Saturday, April 20, 2024

Describing an “open shootout” in broad daylight and a rapidly deteriorated Riverside neighborhood of graffiti and stray needles, neighbors urged action by city officials Monday, and got some.

A police substation long debated for Central Square will happen, Mayor E. Denise Simmons announced at the night’s City Council meeting. In a meeting that afternoon with new police Commissioner Branville G. Bard, it was decided that the department would “bring a mobile outpost to Central Square ASAP,” Simmons said. One will go in front of the square’s CVS, and other locations are planned.

Bard “wants to have an immediate response to the shootings, because we have heard so much concern,” Simmons said. A meeting with the Riverside and Cambridgeport communities is planned for 7:30 p.m. Wednesday at the Morse School, 40 Granite St., with another meeting planned for a week later.

Substation turnaround

Having a police substation or “reporting station” for the square has been wanted by some since the police department relocated to Kendall Square from Central Square in 2009, and the council adopted the idea March 27. “We asked for a pilot program to be placed by the summer, and we missed that window,” Simmons said. “I don’t want to wait for another fatal shooting or another stabbing, or explain to another senior why they can’t go to Central Square and have a cup of coffee undisturbed.”

The police commissioner also wants to make a formal presentation to the council, she said – an idea welcomed by councillor Craig Kelley, who leads the council’s Public Safety committee and heard a contrary opinion about substations at a May 30 meeting from Bard’s predecessor, interim commissioner Brent B. Larrabee. “We need to hear why the police department’s view has changed and what used to be not a supportable idea now becomes a good idea,” Kelley said. “I want to make sure that it’s not because we’re making noise, but because something factual or logistical has changed.”

For residents in and around the square, the events of Sunday felt like a change.

Day of violence

As tens of thousands of visitors thronged the 25th annual Cambridge Carnival in Kendall Square, just a few blocks up Main Street, shots rang out near the main stage at around 4:44 p.m. after a fight, police said. Two people were injured, and a Dorchester man was arrested and a firearm found. The carnival was shut down early, and perhaps as a result of the ejected carnival-goers, at least two fights had to be broken up in Central Square shortly afterward – one including 20 kids outside the square’s Chipotle fast food restaurant on Massachusetts Avenue.

Even worse was the gun battle that took place in Riverside, just south of Central Square, where residents describe a family neighborhood with several small children suddenly becoming the backdrop for potential gang warfare.

As six or seven young men walked down River Street away from the square, a white SUV driving toward them slowed.
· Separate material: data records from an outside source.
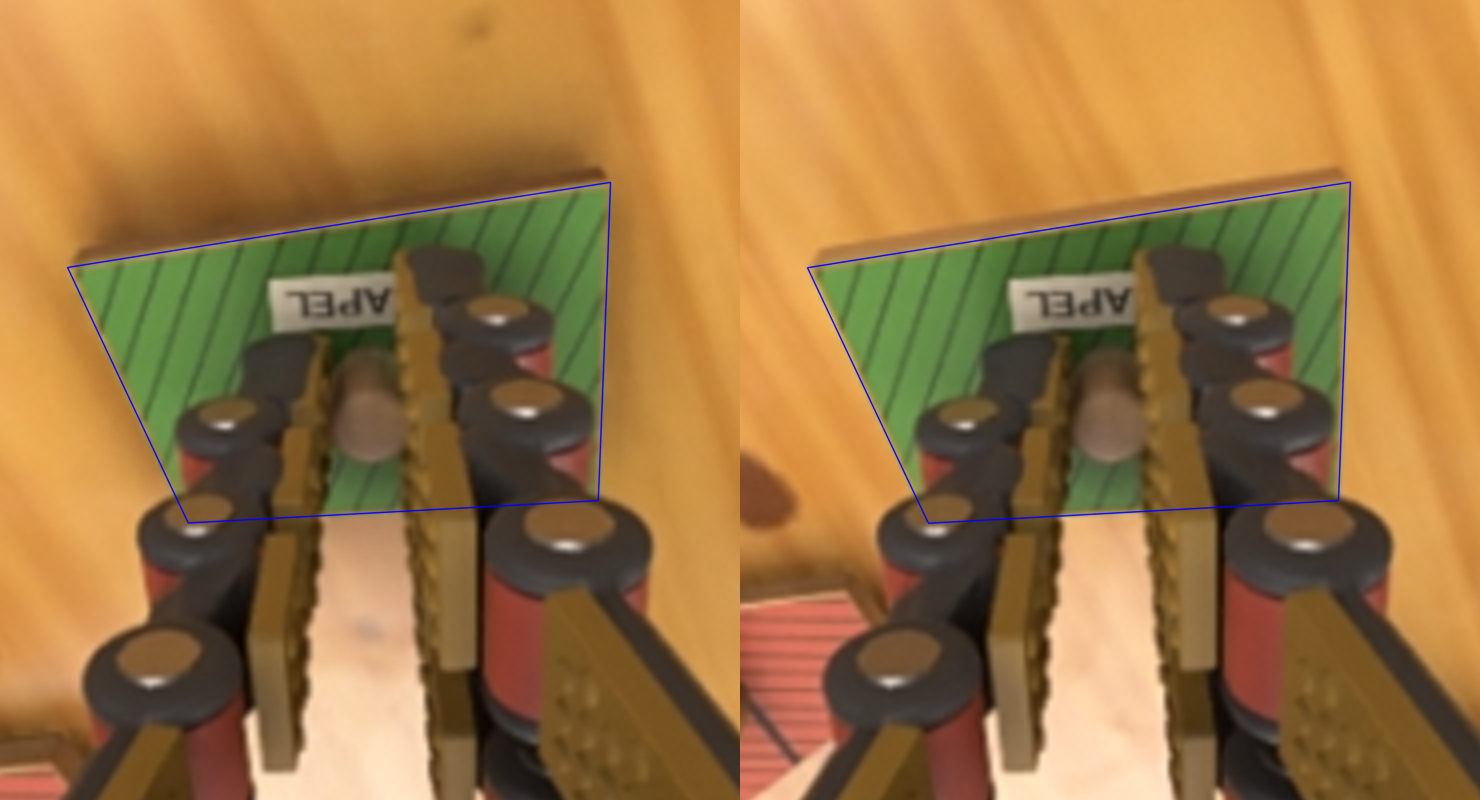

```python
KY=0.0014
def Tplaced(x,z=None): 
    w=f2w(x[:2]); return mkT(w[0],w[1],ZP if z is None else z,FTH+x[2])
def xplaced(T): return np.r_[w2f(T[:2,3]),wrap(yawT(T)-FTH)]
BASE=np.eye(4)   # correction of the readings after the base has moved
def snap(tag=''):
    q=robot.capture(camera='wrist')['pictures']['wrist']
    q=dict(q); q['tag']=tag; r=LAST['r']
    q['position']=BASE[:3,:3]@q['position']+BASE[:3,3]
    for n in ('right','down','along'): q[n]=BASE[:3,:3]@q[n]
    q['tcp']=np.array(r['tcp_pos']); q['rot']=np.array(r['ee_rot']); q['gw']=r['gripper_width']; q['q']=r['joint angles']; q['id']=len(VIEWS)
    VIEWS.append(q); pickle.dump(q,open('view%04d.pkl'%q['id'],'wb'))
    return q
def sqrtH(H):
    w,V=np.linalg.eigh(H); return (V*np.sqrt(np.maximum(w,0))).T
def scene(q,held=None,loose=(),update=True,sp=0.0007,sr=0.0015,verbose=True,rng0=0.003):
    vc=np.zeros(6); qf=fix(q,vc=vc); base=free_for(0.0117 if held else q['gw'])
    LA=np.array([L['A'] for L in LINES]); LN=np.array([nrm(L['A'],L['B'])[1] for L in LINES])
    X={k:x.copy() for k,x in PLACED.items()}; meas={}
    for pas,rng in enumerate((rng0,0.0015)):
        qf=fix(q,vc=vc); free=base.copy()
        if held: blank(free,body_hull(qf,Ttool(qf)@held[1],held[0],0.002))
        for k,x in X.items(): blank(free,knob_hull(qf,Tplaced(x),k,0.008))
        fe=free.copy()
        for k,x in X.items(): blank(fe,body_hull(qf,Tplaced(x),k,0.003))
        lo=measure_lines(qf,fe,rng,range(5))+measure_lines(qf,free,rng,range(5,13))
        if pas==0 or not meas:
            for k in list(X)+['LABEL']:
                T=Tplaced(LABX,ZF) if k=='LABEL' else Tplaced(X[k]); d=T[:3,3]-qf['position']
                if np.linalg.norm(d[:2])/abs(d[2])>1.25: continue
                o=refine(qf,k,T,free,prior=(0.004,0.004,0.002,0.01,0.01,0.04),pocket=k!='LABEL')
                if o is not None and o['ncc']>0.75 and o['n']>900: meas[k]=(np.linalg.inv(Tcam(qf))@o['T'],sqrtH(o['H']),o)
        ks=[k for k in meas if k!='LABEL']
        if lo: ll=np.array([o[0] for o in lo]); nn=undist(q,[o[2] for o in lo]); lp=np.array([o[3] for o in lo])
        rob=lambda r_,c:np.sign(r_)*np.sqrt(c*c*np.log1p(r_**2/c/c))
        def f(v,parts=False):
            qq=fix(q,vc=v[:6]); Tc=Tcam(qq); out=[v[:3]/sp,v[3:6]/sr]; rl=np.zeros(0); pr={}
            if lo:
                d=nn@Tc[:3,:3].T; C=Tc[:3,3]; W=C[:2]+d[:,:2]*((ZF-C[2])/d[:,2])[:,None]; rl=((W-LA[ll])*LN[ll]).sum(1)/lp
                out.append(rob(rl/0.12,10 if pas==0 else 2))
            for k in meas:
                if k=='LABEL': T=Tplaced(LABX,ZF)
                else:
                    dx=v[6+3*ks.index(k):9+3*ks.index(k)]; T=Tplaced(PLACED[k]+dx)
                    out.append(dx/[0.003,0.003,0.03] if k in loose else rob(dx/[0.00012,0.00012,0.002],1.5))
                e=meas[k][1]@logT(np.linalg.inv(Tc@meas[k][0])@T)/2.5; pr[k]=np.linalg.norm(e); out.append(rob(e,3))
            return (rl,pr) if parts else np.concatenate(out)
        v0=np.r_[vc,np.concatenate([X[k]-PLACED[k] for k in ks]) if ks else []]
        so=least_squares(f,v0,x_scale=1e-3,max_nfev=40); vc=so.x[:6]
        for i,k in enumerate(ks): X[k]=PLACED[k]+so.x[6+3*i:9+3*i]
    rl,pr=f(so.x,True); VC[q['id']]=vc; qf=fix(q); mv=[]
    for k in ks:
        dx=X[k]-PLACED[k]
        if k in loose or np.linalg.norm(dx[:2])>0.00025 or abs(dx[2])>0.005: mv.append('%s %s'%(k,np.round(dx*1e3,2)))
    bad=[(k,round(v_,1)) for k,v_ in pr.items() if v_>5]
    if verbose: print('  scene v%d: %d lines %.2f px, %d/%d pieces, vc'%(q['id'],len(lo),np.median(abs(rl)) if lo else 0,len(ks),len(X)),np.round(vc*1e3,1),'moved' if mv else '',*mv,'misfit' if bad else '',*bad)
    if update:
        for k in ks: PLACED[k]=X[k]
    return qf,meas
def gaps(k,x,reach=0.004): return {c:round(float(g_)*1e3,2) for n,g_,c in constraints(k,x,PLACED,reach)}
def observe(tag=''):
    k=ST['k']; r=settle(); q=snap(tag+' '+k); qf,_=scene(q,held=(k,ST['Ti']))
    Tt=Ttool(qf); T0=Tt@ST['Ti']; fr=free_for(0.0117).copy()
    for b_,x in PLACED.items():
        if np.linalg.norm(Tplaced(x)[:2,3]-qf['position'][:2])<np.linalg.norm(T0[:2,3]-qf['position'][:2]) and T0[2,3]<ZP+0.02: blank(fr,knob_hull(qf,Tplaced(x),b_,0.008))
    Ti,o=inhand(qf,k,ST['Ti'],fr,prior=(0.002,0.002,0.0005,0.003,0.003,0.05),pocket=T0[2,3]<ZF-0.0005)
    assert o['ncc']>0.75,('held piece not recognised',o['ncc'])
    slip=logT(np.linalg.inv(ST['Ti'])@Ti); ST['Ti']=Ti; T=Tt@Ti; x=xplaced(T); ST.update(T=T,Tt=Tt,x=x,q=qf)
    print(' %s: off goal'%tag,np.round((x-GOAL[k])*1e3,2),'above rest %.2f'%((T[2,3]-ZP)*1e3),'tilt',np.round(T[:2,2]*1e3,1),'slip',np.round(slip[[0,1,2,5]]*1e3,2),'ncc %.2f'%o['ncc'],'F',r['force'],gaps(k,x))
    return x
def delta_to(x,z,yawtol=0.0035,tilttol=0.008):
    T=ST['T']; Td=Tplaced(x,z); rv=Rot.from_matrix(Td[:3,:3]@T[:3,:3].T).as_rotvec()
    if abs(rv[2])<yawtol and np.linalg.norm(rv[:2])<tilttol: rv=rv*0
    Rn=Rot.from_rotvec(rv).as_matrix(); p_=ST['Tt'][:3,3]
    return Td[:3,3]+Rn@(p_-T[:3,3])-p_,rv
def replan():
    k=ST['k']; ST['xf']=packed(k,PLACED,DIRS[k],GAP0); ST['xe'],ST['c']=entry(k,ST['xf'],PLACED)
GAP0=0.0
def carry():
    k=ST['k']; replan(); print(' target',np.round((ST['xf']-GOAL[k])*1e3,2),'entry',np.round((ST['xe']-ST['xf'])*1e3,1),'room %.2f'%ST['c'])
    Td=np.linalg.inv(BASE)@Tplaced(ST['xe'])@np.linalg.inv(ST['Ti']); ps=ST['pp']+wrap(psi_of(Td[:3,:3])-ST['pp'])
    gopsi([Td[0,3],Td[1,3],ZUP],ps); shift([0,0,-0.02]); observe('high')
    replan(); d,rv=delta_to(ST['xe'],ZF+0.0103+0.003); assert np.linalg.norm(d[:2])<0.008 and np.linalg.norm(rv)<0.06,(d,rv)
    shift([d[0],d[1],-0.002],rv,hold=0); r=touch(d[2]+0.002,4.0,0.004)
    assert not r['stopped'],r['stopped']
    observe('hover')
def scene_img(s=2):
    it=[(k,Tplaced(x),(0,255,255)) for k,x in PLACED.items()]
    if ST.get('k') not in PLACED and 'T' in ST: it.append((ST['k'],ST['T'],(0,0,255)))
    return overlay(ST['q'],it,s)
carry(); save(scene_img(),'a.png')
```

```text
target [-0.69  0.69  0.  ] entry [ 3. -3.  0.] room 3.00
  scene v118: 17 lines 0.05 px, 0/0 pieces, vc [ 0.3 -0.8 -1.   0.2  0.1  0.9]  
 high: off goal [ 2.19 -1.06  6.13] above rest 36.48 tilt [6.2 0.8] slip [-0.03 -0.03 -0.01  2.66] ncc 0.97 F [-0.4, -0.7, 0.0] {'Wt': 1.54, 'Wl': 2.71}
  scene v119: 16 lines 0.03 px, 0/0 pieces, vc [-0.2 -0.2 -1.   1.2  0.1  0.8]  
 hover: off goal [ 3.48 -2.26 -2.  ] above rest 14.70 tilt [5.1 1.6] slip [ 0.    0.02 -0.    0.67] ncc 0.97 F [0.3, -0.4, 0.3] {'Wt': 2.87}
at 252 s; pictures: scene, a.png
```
Someone inside took aim and began shooting at the group – getting off three or four shots as the men on foot fled down William Street, neighbors said. As the SUV continued north,  the men who ran from it apparently returned fire.

Daylight shootings

Another shooting had taken place just Sept. 5 a single block away, with two men shot nonfatally, in the wrist and knee, early on a Tuesday.

“It’s really important to clarify this within the context of the other shooting. Both happened in broad daylight right on River Street,” said Janet Conrad, a William Street resident who said she moved from a tough section of New York around a decade ago and has been happy near Central Square. But on Sunday, a bullet from the gunfight came through a window and hit a door at chest-level. Her neighbor had been standing behind that door, and the glass shattered onto a stairwell another neighbor had used only a moment earlier. “Until early June, I could not imagine considering moving,” Conrad said. “This is not a small matter. This is a matter of life and death.”
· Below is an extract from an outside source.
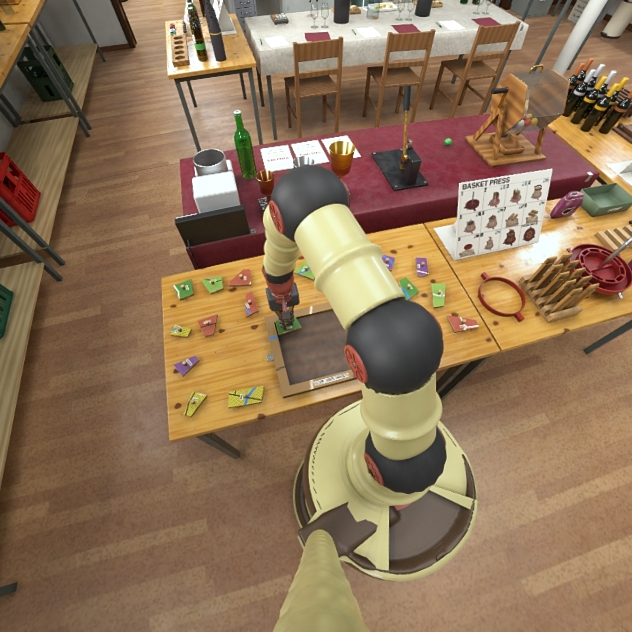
The problem is not just violence, said Conrad and other neighbors. They have recently found needles strewn about, and an increase in graffiti, and the problems have heated up dramatically just over the summer.

Turf war worries

Another William Street resident, Theresa Betancourt, said the neighbors worried that the pattern of violence was “possibly related to turf issues between gangs who are moving in to Cambridge,” and asked for more analysis from police about the forces “having open shootouts on our streets.”

The neighbors supported a greater police presence, including a police substation in Central Square but extending beyond the square, as well as help in improving the street physically – an endorsement of a “broken windows” philosophy to ensure an environment where “you wouldn’t want to hang out and do unsavory things.”

“We’re not feeling much support from the city,” Betancourt said.


This post was updated Sept. 12, 2017, with a definite time and location for a Cambridge police Neighborhood Sergeants Meeting for Cambridgeport and Riverside residents.